9 August 2005

Okay, they leave tomorrow.

It's getting very crowded around here, with D's parents having been here visiting for two weeks now. And, Chad and D are tired of sleeping on the camp mattress.1 On the road and at home, there have been more than a few moments of flaring tempers, which is understandable with almost no private time or space.

Still, we all knew to expect this, and the individuals involved have such strength of personality that it's still been a very good visit overall. After a fabulous day of whale-watching on Brisbane's Moreton Bay2 during which we saw over a dozen Southern Pacific humpback whales (a few right next to the boat, even!), we drove down the coast road back home to Sydney. Our choices of accommodation improved the last few days of the trip, in part because we were a little wiser, but in reality because we were on the heavily travelled coast, so there was more to choose from and more competition between them.

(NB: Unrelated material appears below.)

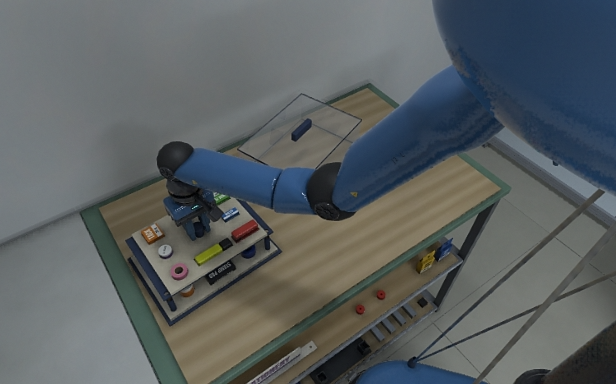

We got in Thursday evening and Friday morning (after negotiating an emergency refill of insulin from the Australian Health Care industry) sent Mom & Dad off to Paddy's Market (again) and to the Powerhouse Museum on Darling Harbour.3 Saturday Chad had some much-needed time to himself while D and her parents checked out the weekend market on the Rocks, and then we all met up at Bondi Beach for dinner and gelato.

And, finally, Sunday morning, we headed out towards the Blue Mtns, a sheer cliff drop of wilderness around the Sydney basin that took the first settlers almost thirty years to find a path through to the rest of Australia. Our first stop was at Featherdale Wildlife Park, the highlight of D's first trip to Sydney in 2003 with her sister. Featherdale is an animal orphanage for injured, orphaned, or captive-bred native Australian animals... and you can "pat" the kangaroos, the wallabies, and the koalas, and get up close to wombats, Tasmanian devils, fruit bats, and even cassowaries.4 After a lovely afternoon with the animals (including a two-headed koala, much like the two-headed wallaby we saw last week), we continued the drive up to Katoomba, one of the major "gateways" to the Blue Mtns region.

Monday morning we embarked on our two-hour hike down the cliff face near Katoomba along the trail known as the Furber Stairs, most likely named for a guy called Furber who either built them or fell down them. Although our whole trip was down, we could definitely feel the effects of all those steps at such a steep grade.5 Of course, what goes down must come back up, so we paid our AUS$8.00/person to ride the "Scenic Railway" back up the cliff face. Built on the old coal mine hauling line, the 4-minute ride on the Scenic Railway runs up the cliff wall at the steepest grade of a railway line in the world.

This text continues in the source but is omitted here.